W sobotę w Mirsku rozpoczynała się Gala Izerska. W poprzednich latach odwiedzaliśmy tę imprezę ze względu na jej ludowy charakter. O zeszłorocznej Gali pisałam na blogu.
Kobiece rozmowy w górach
Tym razem Gala miała być tylko pretekstem do zjechania spod orzecha. Dzień był upalny, ale ja, jak przystało na jaszczurkę lubię ciepełko. Pojechałam przez Antoniów (gdzie stoją piękne domy przysłupowe), Starą Kamienicę, Grudzę do Rębiszowa, aby sprawdzić, jak miewa się pewna owieczka. Jagnię ma się dobrze, a do tego dostało towarzystwo w postaci kozy. Teraz za moją blogową koleżanką chodzi "stado" złożone z dwóch psów, kozy i jagnięcia na trzech nóżkach. Jeśli dołożymy do tego 4 konie i całe stado owiec rogatych, to będziemy mieli pełen obraz tej niezwykłej menadżerii.
Po sympatycznej pogawędce ruszyłam do kolejnej wioski- Gajówki na spotkanie z inną blogową znajomą. Tu z kolei podziwiałam urządzone ze smakiem wnętrza starego domu. Bibeloty, serwetki, obrazy sprawiają, że pokoiki nabierają ciepła. Widać, że gospodyni, choć zarzeka się, że nie przepada za swoim wiejskim lokum, włożyła w wystrój domu mnóstwo serca. Ciekawym rozwiązanie jest miejsce wypoczynku z widokiem na Izery- w starej komórce wybito jedną ścianę, klepisko wysypano piaskiem, ustawiono fotele, starą beczkę i hamak. Do tego kilka morskich akcentów i... możemy pic drinka z palemką, oczywiście bezalkoholowego, bo jestem "zkołowana"- no przecież nie zmotoryzowana, bo nie mam motoru . Pijemy zatem mrożoną herbatę i rozmawiamy o życiu.
To były ciekawe spotkania z dwoma zupełnie różnymi kobietami, choć w podobnym wieku, mają odmienne priorytety i pomysł na życie, ale każde spotkanie wzbogaca a w Izerach i na Pogórzu jest mnóstwo miejsca dla ludzi chcących odnaleźć sens życia.
Gala Izerska w Mirsku
Zrobiło się popołudnie i pojechałam do Mirska. Niestety, tegoroczna edycja Gali Izerskiej rozczarowała mnie. Stoisk niewiele, ludzi jeszcze mniej. Trafiłam chyba na przerwę w koncertach, bo nawet młode talenty nie śpiewały. Gdyby nie "Podgórzanie", którzy w części wystawienniczej po prostu sobie śpiewali, to byłoby całkiem nudno.
Przejrzałam stoiska, zjadłam leczo serwowane w namiocie stowarzyszenia "Spokojna Góra" i niespiesznie wróciłam do Domku pod Orzechem, gdzie Ślubny kończył pokrywać podkładem przednia część dachu.
Wieczorem odwiedziła mnie jeszcze sąsiadka zza drogi- Aneta. Wiele lat temu spędzałyśmy z sobą sporo czasu. Najpierw ja organizowałam czas sympatycznej kilkuletniej blondynce, potem ona zabierała na spacery moje małe dzieci.
Posiedziałyśmy chwilę i umówiły się na dłuższą pogawędkę przy innej okazji.
Słońce zaszło czerwono...
Od wschodu, do zachodu... no i nie mogłam się powstrzymać od wrzucenia tego urokliwego zdjęcia z widłami :)
" zkołowana"... muszę zapamiętać na przyszłość, gdybym w końcu nabyła rower :)

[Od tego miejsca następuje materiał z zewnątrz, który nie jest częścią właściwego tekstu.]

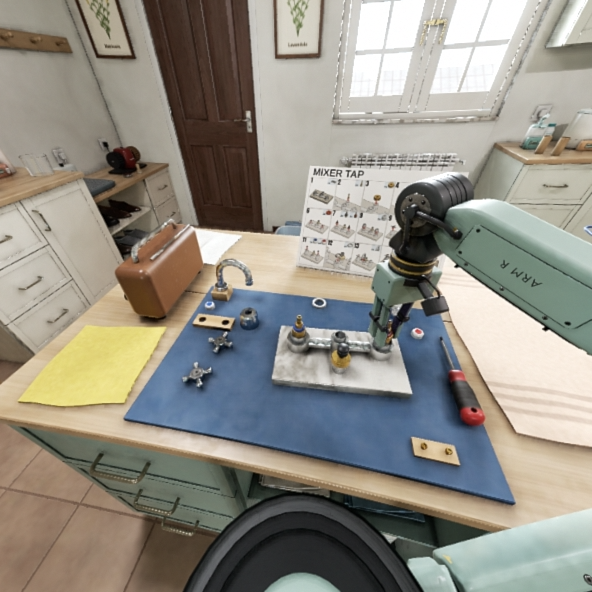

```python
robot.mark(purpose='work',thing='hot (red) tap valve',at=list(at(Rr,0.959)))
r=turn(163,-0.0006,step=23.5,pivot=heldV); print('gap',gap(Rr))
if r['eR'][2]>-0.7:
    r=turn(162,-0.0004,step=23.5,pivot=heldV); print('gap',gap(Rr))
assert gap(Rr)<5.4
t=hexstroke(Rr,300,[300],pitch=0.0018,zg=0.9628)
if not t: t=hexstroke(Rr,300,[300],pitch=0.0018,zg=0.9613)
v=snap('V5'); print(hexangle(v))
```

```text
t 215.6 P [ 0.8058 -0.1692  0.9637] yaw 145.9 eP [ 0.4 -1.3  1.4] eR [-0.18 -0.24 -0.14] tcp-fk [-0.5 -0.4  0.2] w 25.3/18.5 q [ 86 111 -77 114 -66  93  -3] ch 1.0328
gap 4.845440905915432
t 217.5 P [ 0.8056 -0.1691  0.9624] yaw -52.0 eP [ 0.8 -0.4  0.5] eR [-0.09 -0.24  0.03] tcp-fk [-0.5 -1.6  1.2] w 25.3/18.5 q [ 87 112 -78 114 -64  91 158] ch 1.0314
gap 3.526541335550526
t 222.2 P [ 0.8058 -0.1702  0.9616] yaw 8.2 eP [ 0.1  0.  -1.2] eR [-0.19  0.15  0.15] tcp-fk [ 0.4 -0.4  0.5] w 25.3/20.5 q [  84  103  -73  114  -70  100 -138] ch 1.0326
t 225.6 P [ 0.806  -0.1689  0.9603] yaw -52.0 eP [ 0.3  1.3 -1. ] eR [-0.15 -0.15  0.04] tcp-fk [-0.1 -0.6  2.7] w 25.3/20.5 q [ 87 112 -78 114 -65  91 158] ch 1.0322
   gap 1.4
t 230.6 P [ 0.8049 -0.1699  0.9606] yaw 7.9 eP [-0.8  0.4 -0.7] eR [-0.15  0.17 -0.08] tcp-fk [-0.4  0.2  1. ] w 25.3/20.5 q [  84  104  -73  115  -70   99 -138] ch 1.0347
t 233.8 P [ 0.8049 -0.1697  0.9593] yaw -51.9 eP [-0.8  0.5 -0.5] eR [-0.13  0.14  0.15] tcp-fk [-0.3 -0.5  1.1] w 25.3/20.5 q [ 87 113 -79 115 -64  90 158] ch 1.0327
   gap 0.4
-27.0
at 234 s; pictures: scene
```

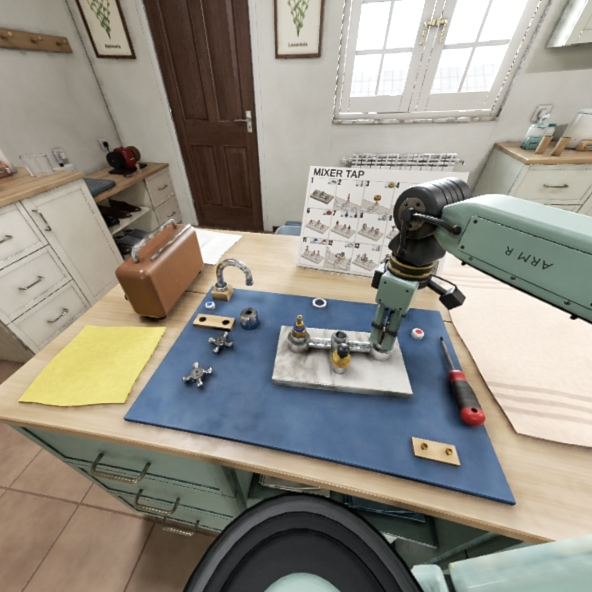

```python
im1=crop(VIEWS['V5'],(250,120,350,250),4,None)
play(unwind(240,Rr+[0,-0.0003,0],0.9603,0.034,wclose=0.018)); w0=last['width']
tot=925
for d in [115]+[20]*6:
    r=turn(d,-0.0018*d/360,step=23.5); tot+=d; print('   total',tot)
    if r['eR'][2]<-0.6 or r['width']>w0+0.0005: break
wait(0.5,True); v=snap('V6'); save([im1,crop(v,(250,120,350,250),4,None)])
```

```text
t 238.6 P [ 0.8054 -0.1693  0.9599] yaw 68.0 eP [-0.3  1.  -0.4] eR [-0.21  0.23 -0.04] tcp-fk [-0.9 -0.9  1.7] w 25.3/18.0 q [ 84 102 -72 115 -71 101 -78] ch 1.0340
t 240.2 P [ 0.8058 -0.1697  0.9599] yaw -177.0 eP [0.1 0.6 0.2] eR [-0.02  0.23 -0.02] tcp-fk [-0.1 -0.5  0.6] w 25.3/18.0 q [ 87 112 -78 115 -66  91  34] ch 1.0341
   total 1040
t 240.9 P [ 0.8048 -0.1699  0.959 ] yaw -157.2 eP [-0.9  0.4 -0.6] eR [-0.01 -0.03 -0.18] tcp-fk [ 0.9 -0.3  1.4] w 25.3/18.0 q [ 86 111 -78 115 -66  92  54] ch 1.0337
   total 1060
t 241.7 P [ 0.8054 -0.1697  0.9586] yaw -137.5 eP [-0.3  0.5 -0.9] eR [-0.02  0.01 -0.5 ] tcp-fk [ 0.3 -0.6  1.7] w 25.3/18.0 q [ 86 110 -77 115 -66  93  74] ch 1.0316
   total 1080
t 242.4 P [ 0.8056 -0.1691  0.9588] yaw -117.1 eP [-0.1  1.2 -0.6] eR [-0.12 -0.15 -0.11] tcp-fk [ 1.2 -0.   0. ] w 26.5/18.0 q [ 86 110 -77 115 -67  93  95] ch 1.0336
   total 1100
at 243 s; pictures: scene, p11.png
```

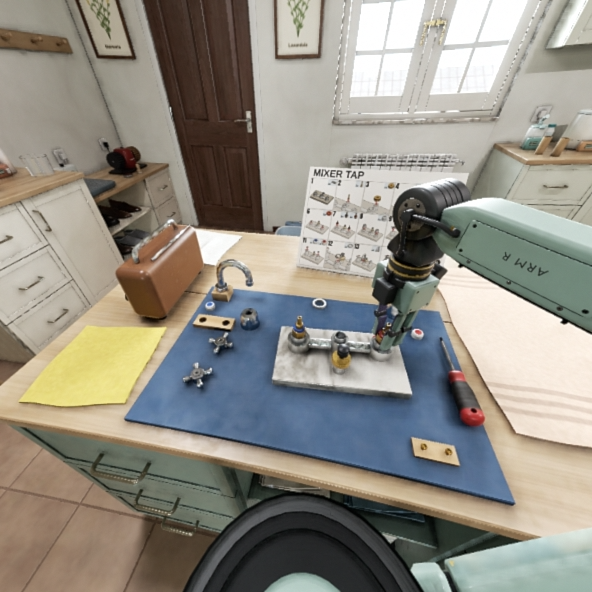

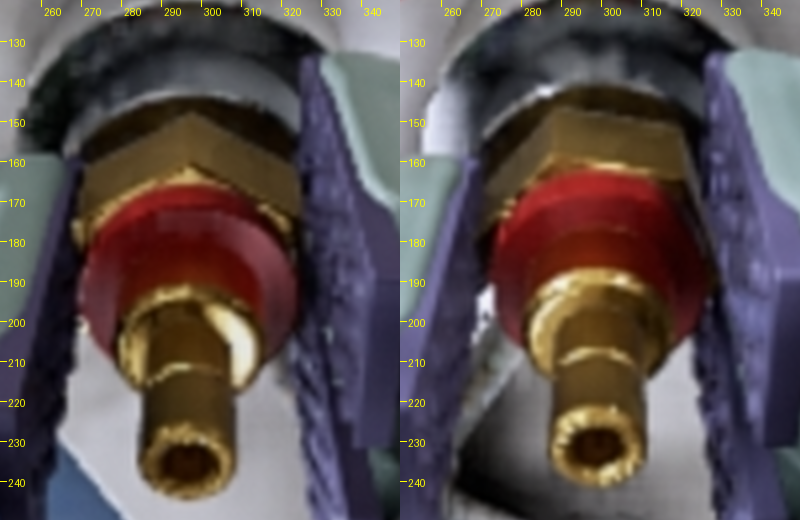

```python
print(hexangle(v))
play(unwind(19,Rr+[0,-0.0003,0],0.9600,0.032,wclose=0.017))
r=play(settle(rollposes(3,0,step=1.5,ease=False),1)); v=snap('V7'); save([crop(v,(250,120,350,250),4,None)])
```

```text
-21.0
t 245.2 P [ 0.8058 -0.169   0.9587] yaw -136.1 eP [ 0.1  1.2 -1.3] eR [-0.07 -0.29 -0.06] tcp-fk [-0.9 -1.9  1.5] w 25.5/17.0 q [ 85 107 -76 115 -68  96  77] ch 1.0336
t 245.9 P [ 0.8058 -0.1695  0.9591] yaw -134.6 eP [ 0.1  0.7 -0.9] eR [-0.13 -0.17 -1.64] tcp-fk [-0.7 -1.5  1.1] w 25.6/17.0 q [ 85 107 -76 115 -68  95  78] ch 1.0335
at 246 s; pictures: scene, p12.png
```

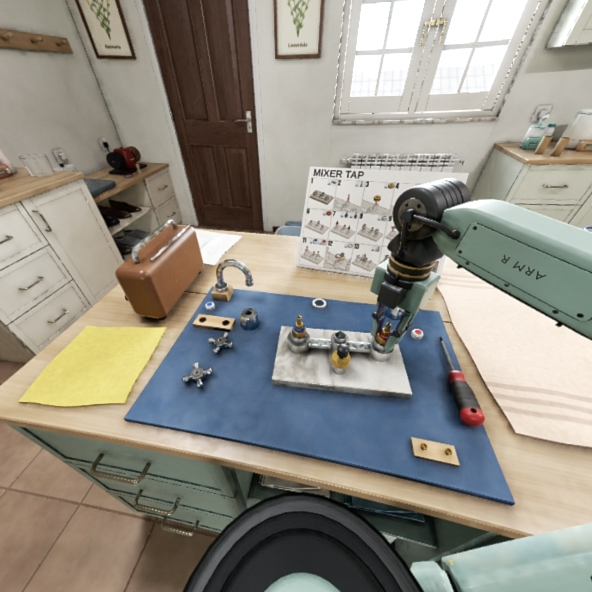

OdpowiedzUsuńJak ty odwiedzałaś blogowe znajome fizycznie to ja wczoraj odwiedziłam je przez ich blogi i widziałam śliczną czarną owieczkę i przecznickie klimaty .U mnie w Radlinie też pachnie Gierczynem ,w upały piękną woń roznosi marchewnik zabrany z pod ośrodka.CAŁUSY.

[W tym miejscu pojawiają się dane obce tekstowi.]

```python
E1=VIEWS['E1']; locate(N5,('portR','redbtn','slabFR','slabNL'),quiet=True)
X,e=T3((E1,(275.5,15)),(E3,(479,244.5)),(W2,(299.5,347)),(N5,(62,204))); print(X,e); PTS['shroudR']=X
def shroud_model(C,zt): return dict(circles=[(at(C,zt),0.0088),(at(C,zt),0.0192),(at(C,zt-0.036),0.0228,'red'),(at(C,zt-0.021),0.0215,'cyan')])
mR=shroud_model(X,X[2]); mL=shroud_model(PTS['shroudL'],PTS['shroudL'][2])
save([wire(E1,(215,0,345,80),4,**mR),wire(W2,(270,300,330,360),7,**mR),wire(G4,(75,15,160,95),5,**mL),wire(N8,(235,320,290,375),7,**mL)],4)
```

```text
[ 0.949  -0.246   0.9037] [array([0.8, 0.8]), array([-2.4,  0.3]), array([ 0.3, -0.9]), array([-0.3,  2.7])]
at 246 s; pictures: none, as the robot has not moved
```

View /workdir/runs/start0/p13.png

OdpowiedzUsuńGdybym ten wakacyjny piękny dom dzieliła z kim innym, z pewnością byłabym szczęśliwsza w mojej "Dżalnie". Gwoli najszczerszego wyjaśnienia.
OdpowiedzUsuńUpiększyłam go o ścianę z zawieszonymi dzierganymi serwetkami na patyczkach i sznureczkach i pomalowane schody na strych, które rozjaśniły hall.